Let us shift from France to Germany before we get back to England again, and conclude with a few words about our hopes at the present day. To Germany we owe the school of economists, at whose head stands the name of Karl Marx, who have made modern Socialism what it is: the earlier Socialist writers and preachers based their hopes on man being taught to see the desirableness of co-operation taking the place of competition, and adopting the change voluntarily and consciously, and they trusted to schemes more or less artificial being tried and accepted, although such schemes were necessarily constructed out of the materials which capitalistic society offered:
but the new school, starting with an historical view of what had been, and seeing that a law of evolution swayed all events in it, was able to point out to us that the evolution was still going on, and that, whether Socialism be desirable or not, it is at least inevitable. Here then was at last a hope of a different kind to any that had gone before it; and the German and Austrian workmen were not slow to learn the lesson founded on this theory; from being one of the most backward countries in Europe in the movement, before Lassalle started his German workman's party in 1863, Germany soon became the leader in it: Bismarck's repressive law has only acted on opinion there, as the roller does to the growing grass--made it firmer and stronger; and whatever vicissitudes may be the fate of the party as a party, there can be no doubt that Socialistic opinion is firmly established there, and that when the time is ripe for it that opinion will express itself in action.

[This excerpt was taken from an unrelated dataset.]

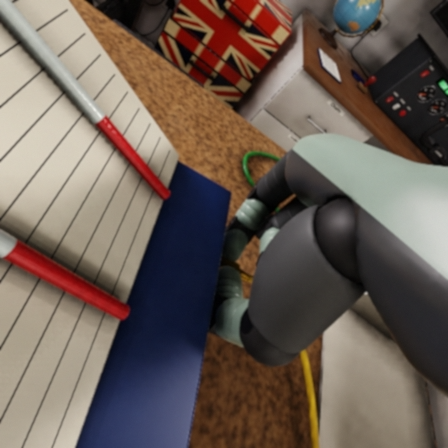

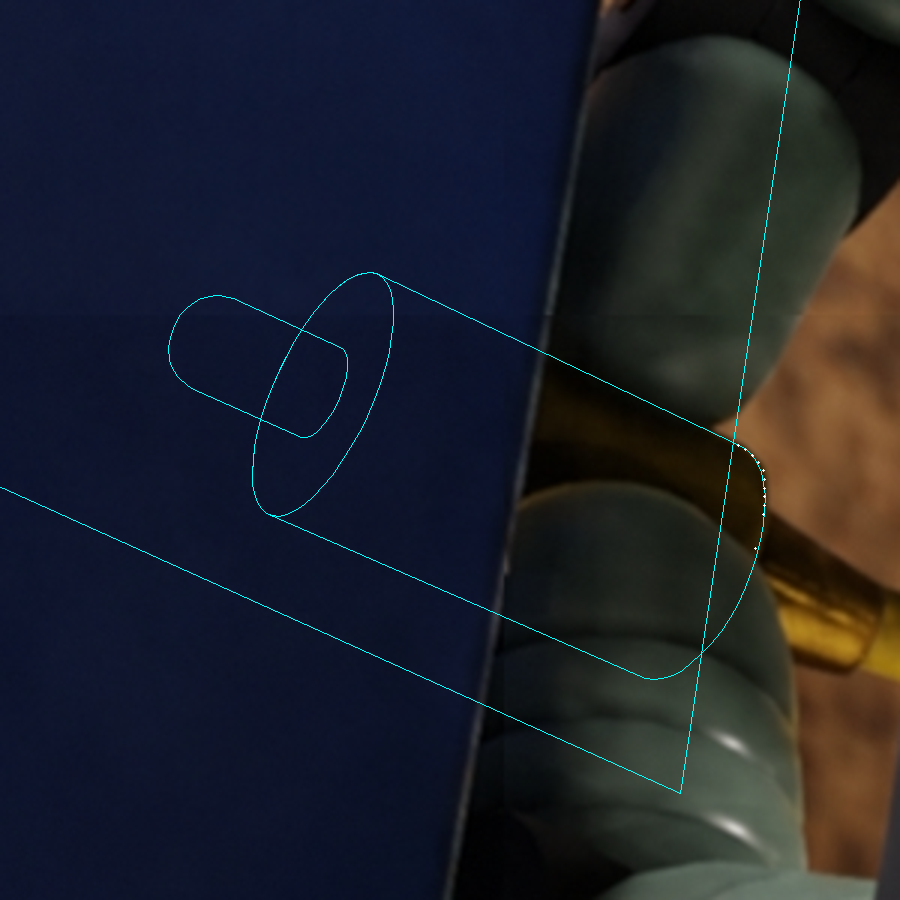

Now, in all I have been saying, I have been wanting you to trace the fact that, ever since the establishment of commercialism on the ruins of feudality, there has been growing a steady feeling on the part of the workers that they are a class dealt with as a class, and in like manner to deal with others; and that as this class feeling has grown, so also has grown with it a consciousness of the antagonism between their class and the class which employs it, as the phrase goes; that is to say, which lives by means of its labour.
Now it is just this growing consciousness of the fact that as long as there exists in society a propertied class living on the labour of a propertyless one, there MUST be a struggle always going on between those two classes--it is just the dawning knowledge of this fact which should show us what civilization can hope for--namely, transformation into true society, in which there will no longer be classes with their necessary struggle for existence and superiority:
for the antagonism of classes which began in all simplicity between the master and the chattel slave of ancient society, and was continued between the feudal lord and the serf of mediaeval society, has gradually become the contention between the capitalist developed from the workman of the last-named period, and the wage-earner: in the former struggle the rise of the artisan and villenage tenant created a new class, the middle class, while the place of the old serf was filled by the propertyless labourer, with whom the middle class, which has absorbed the aristocracy, is now face to face: the struggle between the classes therefore is once again a simple one, as in the days of the classical peoples; but since there is no longer any strong race left out of civilization, as in the time of the disruption of Rome, the whole struggle in all its simplicity between those who have and those who lack is WITHIN civilization.
Moreover, the capitalist or modern slave-owner has been forced by his very success, as we have seen, to organize his slaves, the wage-
earners, into a co-operation for production so well arranged that it requires little but his own elimination to make it a foundation for communal life: in the teeth also of the experience of past ages, he has been compelled to allow a modicum of education to the propertyless, and has not even been able to deprive them wholly of political rights; his own advance in wealth and power has bred for him the very enemy who is doomed to make an end of him.
But will there be any new class to take the place of the present proletariat when that has triumphed, as it must do, over the present privileged class? We cannot foresee the future, but we may fairly hope not: at least we cannot see any signs of such a new class forming. It is impossible to see how destruction of privilege can stop short of absolute equality of condition; pure Communism is the logical deduction from the imperfect form of the new society, which is generally differentiated from it as Socialism.